FIG. 1 is a view for explaining an embodiment of a method for improving residual stress according to the present invention, which is a cross-sectional view showing a state of a pipe subjected to the method at room temperature.

FIG. 2 is a cross-sectional view showing a state of the pipe shown in FIG. 1 at a high temperature, which is a view for explaining the embodiment.
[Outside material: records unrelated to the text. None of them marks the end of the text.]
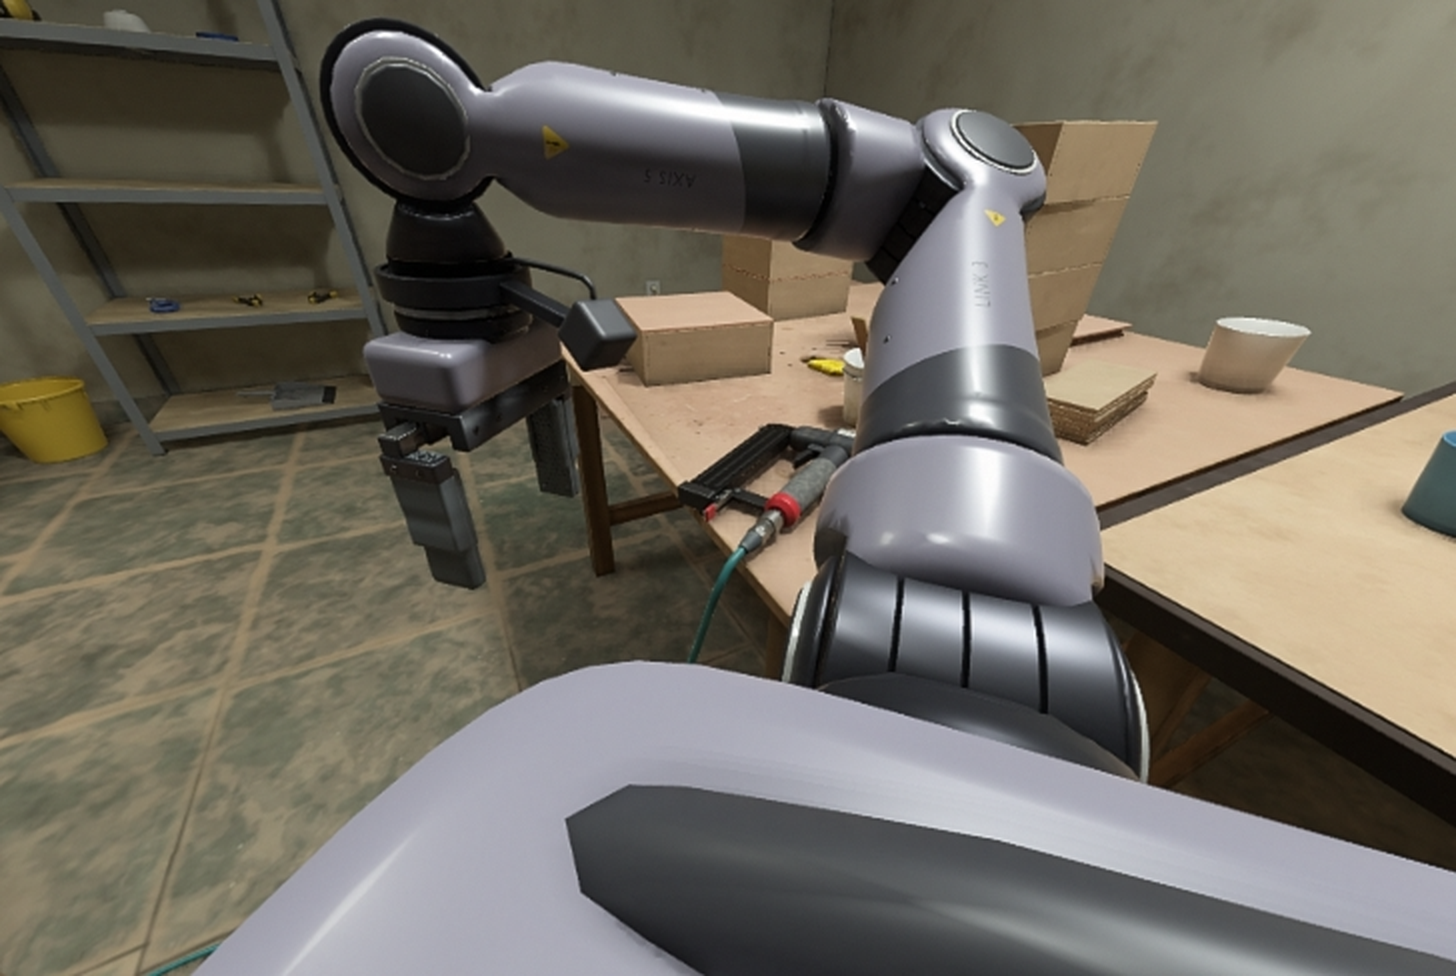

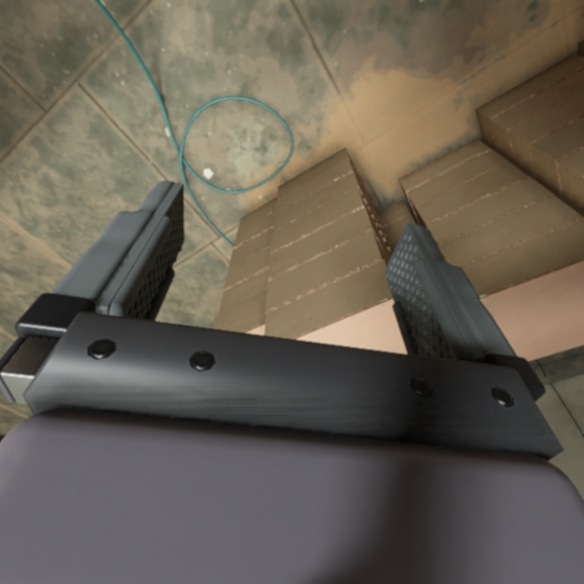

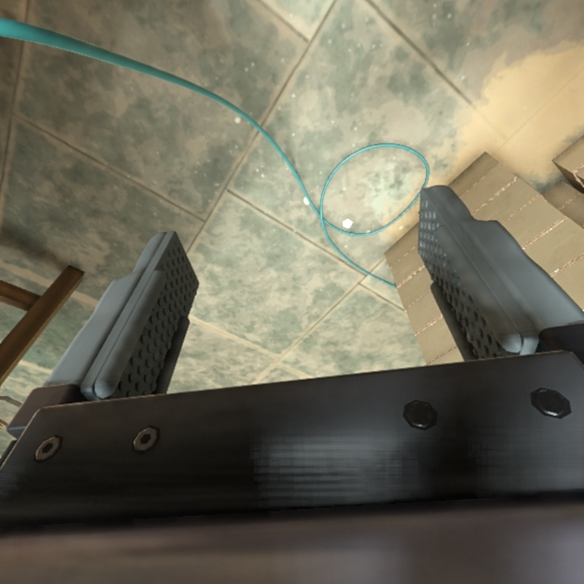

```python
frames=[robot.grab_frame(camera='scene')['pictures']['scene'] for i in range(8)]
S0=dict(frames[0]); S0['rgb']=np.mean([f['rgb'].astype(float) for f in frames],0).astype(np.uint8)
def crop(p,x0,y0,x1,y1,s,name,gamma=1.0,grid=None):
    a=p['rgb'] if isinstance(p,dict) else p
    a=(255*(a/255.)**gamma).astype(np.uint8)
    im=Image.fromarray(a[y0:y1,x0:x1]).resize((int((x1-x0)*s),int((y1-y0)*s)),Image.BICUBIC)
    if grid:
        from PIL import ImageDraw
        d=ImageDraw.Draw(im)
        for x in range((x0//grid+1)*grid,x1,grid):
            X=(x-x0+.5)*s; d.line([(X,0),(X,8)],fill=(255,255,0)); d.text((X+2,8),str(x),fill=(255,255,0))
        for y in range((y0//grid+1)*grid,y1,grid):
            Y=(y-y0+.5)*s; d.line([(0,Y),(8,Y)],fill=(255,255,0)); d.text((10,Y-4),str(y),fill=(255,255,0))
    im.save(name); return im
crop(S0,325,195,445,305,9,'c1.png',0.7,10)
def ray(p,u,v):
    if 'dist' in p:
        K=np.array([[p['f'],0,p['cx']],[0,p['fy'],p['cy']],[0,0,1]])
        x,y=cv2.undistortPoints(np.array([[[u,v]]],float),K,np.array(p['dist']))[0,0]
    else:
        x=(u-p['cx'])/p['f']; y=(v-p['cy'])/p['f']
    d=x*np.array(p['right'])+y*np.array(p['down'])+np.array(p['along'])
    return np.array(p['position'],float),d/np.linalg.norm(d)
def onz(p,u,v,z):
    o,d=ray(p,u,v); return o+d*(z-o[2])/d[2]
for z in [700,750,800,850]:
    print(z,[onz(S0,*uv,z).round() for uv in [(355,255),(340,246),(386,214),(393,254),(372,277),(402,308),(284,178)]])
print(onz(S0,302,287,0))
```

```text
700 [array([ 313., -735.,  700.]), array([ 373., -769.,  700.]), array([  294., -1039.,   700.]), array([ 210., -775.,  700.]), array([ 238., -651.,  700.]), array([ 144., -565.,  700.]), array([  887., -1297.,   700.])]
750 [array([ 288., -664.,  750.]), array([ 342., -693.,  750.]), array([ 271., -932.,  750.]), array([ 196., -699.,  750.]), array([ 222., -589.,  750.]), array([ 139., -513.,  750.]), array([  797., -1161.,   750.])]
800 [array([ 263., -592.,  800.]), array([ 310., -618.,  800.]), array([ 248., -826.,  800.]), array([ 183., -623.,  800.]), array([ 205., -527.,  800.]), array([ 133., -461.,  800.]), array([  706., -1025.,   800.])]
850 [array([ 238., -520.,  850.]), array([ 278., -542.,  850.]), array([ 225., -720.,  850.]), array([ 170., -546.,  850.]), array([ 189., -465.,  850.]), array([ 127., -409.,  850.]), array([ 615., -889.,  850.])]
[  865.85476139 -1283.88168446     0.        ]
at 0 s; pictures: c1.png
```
FIG. 3 is a characteristic diagram showing an operation in the embodiment.

[Explanation of symbols]

 1 Piping 2 Weld 3 Sleeve 4 Collar 5 Bolt

Claims (4)

[Claims] 1. When a structure joined by welding is used in an environment where the temperature changes, a material having a thermal expansion coefficient larger than that of the material of the structure on one surface including a welded portion of the structure. By joining and fixing the auxiliary member consisting of, the thermal expansion of one surface side of the structure during high temperature use is promoted by the thermal expansion of the auxiliary member, whereby compressive stress is applied to the other surface side of the structure. Remaining characterized in that the residual stress on the tensile side at the time of welding remaining on the other surface of the structural material is reduced or eliminated, or the residual stress on the tensile side is made the residual stress on the compression side. Stress improvement method. 2. When a pipe joined by welding is used in an environment where the temperature changes, a sleeve having a thermal expansion coefficient larger than that of the material of the pipe is joined and fixed to the outer peripheral surface including the welded portion of the pipe. The thermal expansion of the outer peripheral surface side at the time of high temperature use of the pipe is promoted by the thermal expansion of the sleeve, thereby generating compressive stress on the inner peripheral surface side of the pipe and remaining on the inner surface side of the pipe. A method for improving residual stress, characterized in that the residual stress on the tensile side during welding is reduced or eliminated, or the residual stress on the tensile side is made the residual stress on the compression side. 3. The residual stress improving method according to claim 2, wherein the sleeve is composed of a plurality of divided bodies and is fastened and fixed to the outer peripheral surface of the pipe while covering the entire surface of the welded portion. How to improve. 4. The residual stress improving method according to claim 1, wherein a corrosion resistant material is applied to the auxiliary member or the sleeve, and the welded portion is kept in a corrosion resistant state.